Professors keep reminding us that nursing has come a long way. We should be grateful to be studying at the time we are! Then they counter that piece of information by telling us many of the procedures we're learning now will have changed or be obsolete in 5 years from now. I'm definitely in for the long-haul through the education department!I don't mind...I love what I'm learning.
We started our clinicals at the Dixie Regional Hospital this week. It was totally different than I anticipated...in a good way. I really enjoyed it! Some nurses were incredible at their jobs--on top of it all, making their patients feel important, foreseeing some risky situations, etc. Other nurses....well, I'm sure you've had a not-so-good nurse at one point in your life, so I'll spare details. Let's just say those nurses made me feel worlds better about my decision to become a nurse, boosting my confidence in my abilities. I shouldn't be too quick to say this, maybe I'll be one of them! At least I know I'm doing everything I can now to prevent becoming one of them.In other words, my studies are a prophylactic treatment of becoming a crappy nurse.
Ha. I'm eating, drinking, and sleeping nursing right now.

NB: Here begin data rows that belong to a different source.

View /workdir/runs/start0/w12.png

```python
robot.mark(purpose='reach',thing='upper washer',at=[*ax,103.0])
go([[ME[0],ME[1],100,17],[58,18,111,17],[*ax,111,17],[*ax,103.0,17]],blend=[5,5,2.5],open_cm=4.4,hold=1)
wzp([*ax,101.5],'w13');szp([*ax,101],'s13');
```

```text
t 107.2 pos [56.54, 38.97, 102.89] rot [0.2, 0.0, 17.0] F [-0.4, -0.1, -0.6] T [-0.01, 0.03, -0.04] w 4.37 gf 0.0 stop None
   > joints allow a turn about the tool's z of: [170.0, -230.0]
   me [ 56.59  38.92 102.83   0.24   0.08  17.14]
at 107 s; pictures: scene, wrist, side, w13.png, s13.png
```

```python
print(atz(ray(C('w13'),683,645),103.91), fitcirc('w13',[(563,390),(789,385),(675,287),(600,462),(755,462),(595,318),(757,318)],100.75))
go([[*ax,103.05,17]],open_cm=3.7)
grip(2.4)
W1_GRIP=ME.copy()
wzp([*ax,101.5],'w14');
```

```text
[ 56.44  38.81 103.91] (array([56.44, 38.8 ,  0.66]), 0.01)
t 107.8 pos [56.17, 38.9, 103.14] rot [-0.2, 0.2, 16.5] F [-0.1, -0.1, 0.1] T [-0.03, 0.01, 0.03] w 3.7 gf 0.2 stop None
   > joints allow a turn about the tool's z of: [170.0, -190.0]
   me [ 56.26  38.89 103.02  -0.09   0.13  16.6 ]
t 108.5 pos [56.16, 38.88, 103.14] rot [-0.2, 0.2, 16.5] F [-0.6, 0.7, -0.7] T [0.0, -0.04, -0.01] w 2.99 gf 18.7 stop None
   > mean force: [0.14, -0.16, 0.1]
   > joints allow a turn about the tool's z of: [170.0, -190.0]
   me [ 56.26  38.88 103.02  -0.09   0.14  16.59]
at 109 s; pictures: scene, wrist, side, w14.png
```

For a short time, I resented nursing because it was keeping me from "preparing" for a mission. I've found a way around that obstacle. Preparing for anything takes time! It isn't instantaneous, or an event. Preparation is what you're doing from day to day to enable yourself with information/skills/training/knowledge etc. to encounter a situation in the future! In other words, who cares how busy I am now? No matter how busy, I should always be preparing for the future. Otherwise, I'm too busy. I'm never going to have time to just prepare for a mission, or marriage, or children, or callings, or anything for that matter.
What's important in my life right now is balance.
Balance in school, gospel education, family, social life, etc.
School has never been as crazy in my entire life as it's been the past 2 weeks. The wonderful miracle of it all, is that I've done everything that's been required of me, and done it well. Along with school, I've made time for gospel preparation that I desperately need right now (study, prayer, institute), and have indefinitely reaped the rewards.
I feel empowered.
Right now, BALANCE=A VERY HAPPY LIFE FOR JESSICA.
A lesson well-learned now may save me some worry later.
Anyway, my point of telling you this is that I don't resent nursing at all! In fact, I've never been more sure of my decision to be a nurse than recently. I loved everything about being in the hospital, surrounded with real-life situations of everything we've been learning in school, being able to apply my knowledge and actually feel like I'm helping someone. Which, in some respects, has made it harder to think about leaving. It would be so easy to finish out next year and just be finished with my RN, rather than go through all the grief of trying to find a job/get re-accepted when I get home...but all I can tell myself in these moments of doubt is Heavenly Father will provide a way for that which He's asked me to do.
Incredibly simple, but entirely true.
Besides.Compared to 18 months, I've got all the time in the world to figure out nursing. I'll count my lucky stars someday when I look in the mirror and see this face staring right back at me. I'll know at that moment that I've made at least 2 right decisions in my life:
serving a mission, and going to nursing school.
balance...i should take your words to heart. i am glad everything is going so well for you. i'm so excited!